George Tutuska - Musical Career

Musical Career

He played drums from 1985 to 1995, and parted from the band only a few months before the release of their breakthrough album, A Boy Named Goo due to disputes with long-time friend and singer/guitarist John Rzeznik. In late 1994, he broke up with the band because of a non-payment dispute for his contribution to the writing of "Fallin' Down." He has subsequently received royalty checks for songs he co-wrote and recorded with the band.

"I have no resentment toward continued success," says Tutuska from his Buffalo home. "The only thing that bothers me to this very day is I never got my due as a songwriter and most people think, 'So what, they fired the drummer; it's just the drummer.' If I could give people a list of songs I wrote, I think it would shock them."

Following the completion of the Goos' A Boy Named Goo (1995), Tutuska was fired from the band by frontman Johnny Rzeznik. Tutuska said he'd previously told band management he wouldn't tour behind the album unless Rzeznik agreed to split royalties evenly among the three members, a practice Tutuska claims the band had engaged in since the release of their 1987 self-titled debut. During pre-production for Goo, Tutuska had been rattled to the core by news that Rzeznik purportedly was hoarding royalties for the Superstar Car Wash single "Fallin' Down."

I said, "John, I'm kinda interested. I talk to friends all over the country and everyone tells me they hear on the radio," and I said, "John, I haven't gotten one check for that." And he said, "I got a confession to make. I've been getting checks for the last two years on this song." And obviously, at that point, the shit hit the fan.
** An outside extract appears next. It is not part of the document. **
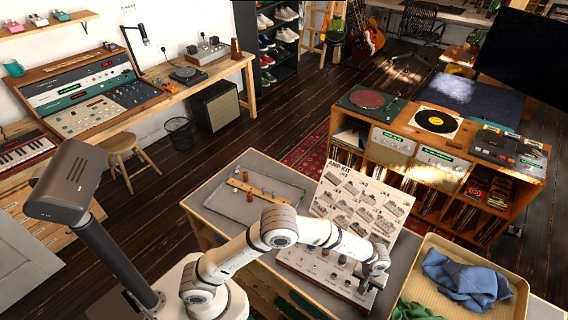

Tutuska was fired from the band just shy of A Boy Named Goo's release and replaced by Mike Malinin. The album, on the strength of the hit single "Name," was a runaway success and has since sold one-and-a-half million copies in the U.S. alone. Though Tutuska still receives royalty checks from that album and the previous four albums, he still feels shortchanged by the perception he was merely a third wheel among the trio. "Up until A Boy Named Goo I had written probably well over half the lyrics and I collaborated on music, but we split everything," Tutuska claims. A lot of the songs that had gotten airplay I'd written the lion's share of, but I had taken my third and now he wanted everything." The Goo Goo Dolls had no comment on Tutuska's allegations.